Poem of the Week | October 22, 2018

Taneum Bambrick “Orchard, Cut Out”
This week we are delighted to present “Orchard, Cut Out,” a new poem by Taneum Bambrick.
Taneum Bambrick is a Stegner Fellow at Stanford University. Her chapbook, Reservoir, was selected by Ocean Vuong for the 2017 Yemassee Chapbook Prize. A graduate of the University of Arizona’s MFA program, she is the winner of an Academy of American Poets University Prize, and the 2018 BOOTH Nonfiction Contest. Her poems and essays appear or are forthcoming in Quarterly West, Pleiades, Blackbird, Passages North, The Southeast Review, Hayden’s Ferry Review, and elsewhere. She has received scholarships from the Sewanee Writers’ Conference, Bread Loaf Environmental Writers’ Conference, and the Bread Loaf Writers’ Conference.
Orchard, Cut Out
The smell of Grayson’s energy drink
was a melting battery in the rain.
After all day painting stumps
we both jumped out of a moving truck
because he gripped the side of my face.
A misunderstanding, he said,
and that was the thought I always had
when alone in a cab with a man: would the grass
soften the impact? The door clipped
my forehead on the way down.
Lucky for the apple field, he said.
Lucky you didn’t pull this shit on flat ground.
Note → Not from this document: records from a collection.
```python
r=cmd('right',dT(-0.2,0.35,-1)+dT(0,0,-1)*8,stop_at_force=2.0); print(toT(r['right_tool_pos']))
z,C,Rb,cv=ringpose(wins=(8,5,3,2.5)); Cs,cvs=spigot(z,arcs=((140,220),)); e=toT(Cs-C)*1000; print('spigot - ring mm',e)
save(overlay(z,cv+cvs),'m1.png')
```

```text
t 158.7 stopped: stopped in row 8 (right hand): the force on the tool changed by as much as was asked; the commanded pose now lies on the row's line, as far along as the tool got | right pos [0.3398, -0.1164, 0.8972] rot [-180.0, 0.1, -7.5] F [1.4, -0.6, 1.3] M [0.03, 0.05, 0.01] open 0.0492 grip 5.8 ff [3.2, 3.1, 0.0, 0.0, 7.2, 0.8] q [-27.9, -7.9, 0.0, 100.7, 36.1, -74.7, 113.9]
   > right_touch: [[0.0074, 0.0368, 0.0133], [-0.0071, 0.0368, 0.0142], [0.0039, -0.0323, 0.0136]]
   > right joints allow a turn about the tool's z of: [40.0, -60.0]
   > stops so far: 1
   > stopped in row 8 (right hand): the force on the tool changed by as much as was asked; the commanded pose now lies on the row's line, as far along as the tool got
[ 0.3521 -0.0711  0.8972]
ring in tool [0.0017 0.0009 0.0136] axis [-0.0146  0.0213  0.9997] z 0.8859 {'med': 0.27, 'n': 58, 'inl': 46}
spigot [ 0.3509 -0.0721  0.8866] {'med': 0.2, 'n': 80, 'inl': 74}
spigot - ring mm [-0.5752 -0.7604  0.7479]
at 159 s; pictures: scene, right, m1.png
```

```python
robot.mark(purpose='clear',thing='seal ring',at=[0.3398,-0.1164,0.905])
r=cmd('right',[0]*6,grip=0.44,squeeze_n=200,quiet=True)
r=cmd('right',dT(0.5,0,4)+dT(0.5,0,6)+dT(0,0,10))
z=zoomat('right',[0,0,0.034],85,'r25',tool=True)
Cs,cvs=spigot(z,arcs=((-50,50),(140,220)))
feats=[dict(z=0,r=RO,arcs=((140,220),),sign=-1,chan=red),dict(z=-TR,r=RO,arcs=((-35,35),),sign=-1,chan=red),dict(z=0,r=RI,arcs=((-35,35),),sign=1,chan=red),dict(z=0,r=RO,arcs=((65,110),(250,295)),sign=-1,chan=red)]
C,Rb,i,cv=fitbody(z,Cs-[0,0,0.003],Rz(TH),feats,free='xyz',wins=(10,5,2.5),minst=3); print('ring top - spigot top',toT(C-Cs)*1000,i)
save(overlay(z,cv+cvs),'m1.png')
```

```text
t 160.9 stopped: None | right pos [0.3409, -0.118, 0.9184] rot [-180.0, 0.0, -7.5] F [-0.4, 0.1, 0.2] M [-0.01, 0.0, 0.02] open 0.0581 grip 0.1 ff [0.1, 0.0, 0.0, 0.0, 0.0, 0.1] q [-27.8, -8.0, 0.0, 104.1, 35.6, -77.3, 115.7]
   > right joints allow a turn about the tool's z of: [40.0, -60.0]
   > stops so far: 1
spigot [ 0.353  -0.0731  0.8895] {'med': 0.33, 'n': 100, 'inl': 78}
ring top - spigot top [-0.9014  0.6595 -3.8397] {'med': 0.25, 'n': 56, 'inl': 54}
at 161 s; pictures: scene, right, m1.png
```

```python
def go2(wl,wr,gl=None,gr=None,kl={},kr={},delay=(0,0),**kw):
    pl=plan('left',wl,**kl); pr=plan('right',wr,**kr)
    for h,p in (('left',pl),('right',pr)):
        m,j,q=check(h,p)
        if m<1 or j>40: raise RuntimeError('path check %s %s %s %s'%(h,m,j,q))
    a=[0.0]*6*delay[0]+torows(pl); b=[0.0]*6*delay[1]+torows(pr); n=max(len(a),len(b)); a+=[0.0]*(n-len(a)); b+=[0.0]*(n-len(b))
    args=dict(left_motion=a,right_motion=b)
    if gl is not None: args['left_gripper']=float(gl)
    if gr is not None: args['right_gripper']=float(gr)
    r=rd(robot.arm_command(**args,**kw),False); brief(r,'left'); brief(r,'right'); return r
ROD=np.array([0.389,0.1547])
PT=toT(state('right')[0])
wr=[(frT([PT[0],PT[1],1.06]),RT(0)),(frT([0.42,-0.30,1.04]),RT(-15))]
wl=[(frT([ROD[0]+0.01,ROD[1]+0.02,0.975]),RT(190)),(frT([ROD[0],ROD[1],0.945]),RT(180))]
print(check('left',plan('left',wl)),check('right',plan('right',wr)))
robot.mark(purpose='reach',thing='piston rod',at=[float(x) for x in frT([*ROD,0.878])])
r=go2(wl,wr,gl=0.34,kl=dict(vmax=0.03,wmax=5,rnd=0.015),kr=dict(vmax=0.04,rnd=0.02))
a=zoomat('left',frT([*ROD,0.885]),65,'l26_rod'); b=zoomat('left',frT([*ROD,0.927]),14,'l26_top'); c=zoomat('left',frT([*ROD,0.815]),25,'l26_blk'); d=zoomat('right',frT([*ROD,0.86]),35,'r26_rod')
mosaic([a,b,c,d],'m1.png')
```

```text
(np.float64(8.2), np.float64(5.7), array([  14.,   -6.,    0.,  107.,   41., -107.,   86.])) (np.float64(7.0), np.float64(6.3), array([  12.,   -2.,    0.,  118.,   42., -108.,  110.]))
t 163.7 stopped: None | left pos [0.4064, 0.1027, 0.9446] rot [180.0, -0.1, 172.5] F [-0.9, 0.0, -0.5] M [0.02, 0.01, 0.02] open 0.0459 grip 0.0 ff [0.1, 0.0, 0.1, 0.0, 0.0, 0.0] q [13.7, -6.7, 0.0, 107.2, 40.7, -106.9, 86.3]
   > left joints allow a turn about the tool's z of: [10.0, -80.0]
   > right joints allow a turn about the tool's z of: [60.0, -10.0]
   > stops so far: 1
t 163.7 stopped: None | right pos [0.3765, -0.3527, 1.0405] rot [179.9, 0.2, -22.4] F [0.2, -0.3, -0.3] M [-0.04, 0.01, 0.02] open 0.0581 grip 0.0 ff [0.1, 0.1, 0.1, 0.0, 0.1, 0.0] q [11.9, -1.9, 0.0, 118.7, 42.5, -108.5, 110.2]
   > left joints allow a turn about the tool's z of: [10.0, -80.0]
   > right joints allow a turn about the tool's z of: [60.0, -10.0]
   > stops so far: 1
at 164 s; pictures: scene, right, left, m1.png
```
He held both of my wrists and the vehicle
stalled. And the river. Here is what is
already known. The remains of the trees
were blaring. Two hundred neon globes.
You can see my right eyebrow still bends
wrong around a divot like an arrow.
Author’s Note
When I worked as the only woman on a park maintenance crew, I drove from site to site each shift with one man. Which man it was rotated between six, most of whom had never worked alongside women. During those ten-hour days we fought over music, the smell of the other person’s food, how hot or cold it was in the cab. Those moments between tasks held their own specific threat. I preferred scooping salmon spines left by fishermen off the grass.
There is a specific trauma in understanding your own proximity to the danger in another person, and a second when you realize their danger is a reality in which you are trapped. I wrote this because when I told someone this story they asked what did you expect.